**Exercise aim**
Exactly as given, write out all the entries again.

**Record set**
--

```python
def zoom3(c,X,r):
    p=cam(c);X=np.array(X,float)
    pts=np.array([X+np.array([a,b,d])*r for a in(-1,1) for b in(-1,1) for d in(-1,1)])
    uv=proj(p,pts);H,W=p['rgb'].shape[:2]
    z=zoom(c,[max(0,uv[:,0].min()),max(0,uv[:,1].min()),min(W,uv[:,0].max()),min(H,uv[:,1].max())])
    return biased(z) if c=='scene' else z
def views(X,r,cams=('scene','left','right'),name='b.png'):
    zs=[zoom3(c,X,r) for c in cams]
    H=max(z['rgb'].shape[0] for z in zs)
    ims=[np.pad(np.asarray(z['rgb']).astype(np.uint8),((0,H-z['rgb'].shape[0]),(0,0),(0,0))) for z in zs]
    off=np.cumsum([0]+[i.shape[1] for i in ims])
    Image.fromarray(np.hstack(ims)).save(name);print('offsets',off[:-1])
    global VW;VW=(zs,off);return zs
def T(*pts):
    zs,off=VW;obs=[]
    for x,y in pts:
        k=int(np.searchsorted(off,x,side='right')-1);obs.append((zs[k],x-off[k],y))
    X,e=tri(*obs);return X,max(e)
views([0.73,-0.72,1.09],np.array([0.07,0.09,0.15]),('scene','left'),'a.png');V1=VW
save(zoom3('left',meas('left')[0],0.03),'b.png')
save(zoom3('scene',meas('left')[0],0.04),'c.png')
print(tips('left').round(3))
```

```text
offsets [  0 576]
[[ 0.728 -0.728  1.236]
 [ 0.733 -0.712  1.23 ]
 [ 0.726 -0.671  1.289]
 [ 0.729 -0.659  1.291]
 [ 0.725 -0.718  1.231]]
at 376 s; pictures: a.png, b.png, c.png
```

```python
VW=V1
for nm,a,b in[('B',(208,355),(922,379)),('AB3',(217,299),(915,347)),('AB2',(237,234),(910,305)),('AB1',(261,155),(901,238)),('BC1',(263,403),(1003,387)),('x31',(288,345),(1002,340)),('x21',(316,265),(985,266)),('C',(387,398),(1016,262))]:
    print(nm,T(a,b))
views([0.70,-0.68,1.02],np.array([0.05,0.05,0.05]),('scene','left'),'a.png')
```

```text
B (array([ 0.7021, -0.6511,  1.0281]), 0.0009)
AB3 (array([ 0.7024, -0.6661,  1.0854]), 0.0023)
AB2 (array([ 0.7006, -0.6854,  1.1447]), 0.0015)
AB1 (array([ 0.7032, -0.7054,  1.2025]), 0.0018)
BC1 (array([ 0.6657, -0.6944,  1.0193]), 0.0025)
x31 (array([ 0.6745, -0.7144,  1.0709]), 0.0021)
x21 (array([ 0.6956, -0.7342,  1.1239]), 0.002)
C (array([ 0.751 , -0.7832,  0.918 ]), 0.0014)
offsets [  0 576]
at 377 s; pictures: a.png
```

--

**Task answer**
```python
def zoom3(c,X,r):
    p=cam(c);X=np.array(X,float)
    pts=np.array([X+np.array([a,b,d])*r for a in(-1,1) for b in(-1,1) for d in(-1,1)])
    uv=proj(p,pts);H,W=p['rgb'].shape[:2]
    z=zoom(c,[max(0,uv[:,0].min()),max(0,uv[:,1].min()),min(W,uv[:,0].max()),min(H,uv[:,1].max())])
    return biased(z) if c=='scene' else z
def views(X,r,cams=('scene','left','right'),name='b.png'):
    zs=[zoom3(c,X,r) for c in cams]
    H=max(z['rgb'].shape[0] for z in zs)
    ims=[np.pad(np.asarray(z['rgb']).astype(np.uint8),((0,H-z['rgb'].shape[0]),(0,0),(0,0))) for z in zs]
    off=np.cumsum([0]+[i.shape[1] for i in ims])
    Image.fromarray(np.hstack(ims)).save(name);print('offsets',off[:-1])
    global VW;VW=(zs,off);return zs
def T(*pts):
    zs,off=VW;obs=[]
    for x,y in pts:
        k=int(np.searchsorted(off,x,side='right')-1);obs.append((zs[k],x-off[k],y))
    X,e=tri(*obs);return X,max(e)
views([0.73,-0.72,1.09],np.array([0.07,0.09,0.15]),('scene','left'),'a.png');V1=VW
save(zoom3('left',meas('left')[0],0.03),'b.png')
save(zoom3('scene',meas('left')[0],0.04),'c.png')
print(tips('left').round(3))
```

```text
offsets [  0 576]
[[ 0.728 -0.728  1.236]
 [ 0.733 -0.712  1.23 ]
 [ 0.726 -0.671  1.289]
 [ 0.729 -0.659  1.291]
 [ 0.725 -0.718  1.231]]
at 376 s; pictures: a.png, b.png, c.png
```

```python
VW=V1
for nm,a,b in[('B',(208,355),(922,379)),('AB3',(217,299),(915,347)),('AB2',(237,234),(910,305)),('AB1',(261,155),(901,238)),('BC1',(263,403),(1003,387)),('x31',(288,345),(1002,340)),('x21',(316,265),(985,266)),('C',(387,398),(1016,262))]:
    print(nm,T(a,b))
views([0.70,-0.68,1.02],np.array([0.05,0.05,0.05]),('scene','left'),'a.png')
```

```text
B (array([ 0.7021, -0.6511,  1.0281]), 0.0009)
AB3 (array([ 0.7024, -0.6661,  1.0854]), 0.0023)
AB2 (array([ 0.7006, -0.6854,  1.1447]), 0.0015)
AB1 (array([ 0.7032, -0.7054,  1.2025]), 0.0018)
BC1 (array([ 0.6657, -0.6944,  1.0193]), 0.0025)
x31 (array([ 0.6745, -0.7144,  1.0709]), 0.0021)
x21 (array([ 0.6956, -0.7342,  1.1239]), 0.002)
C (array([ 0.751 , -0.7832,  0.918 ]), 0.0014)
offsets [  0 576]
at 377 s; pictures: a.png
```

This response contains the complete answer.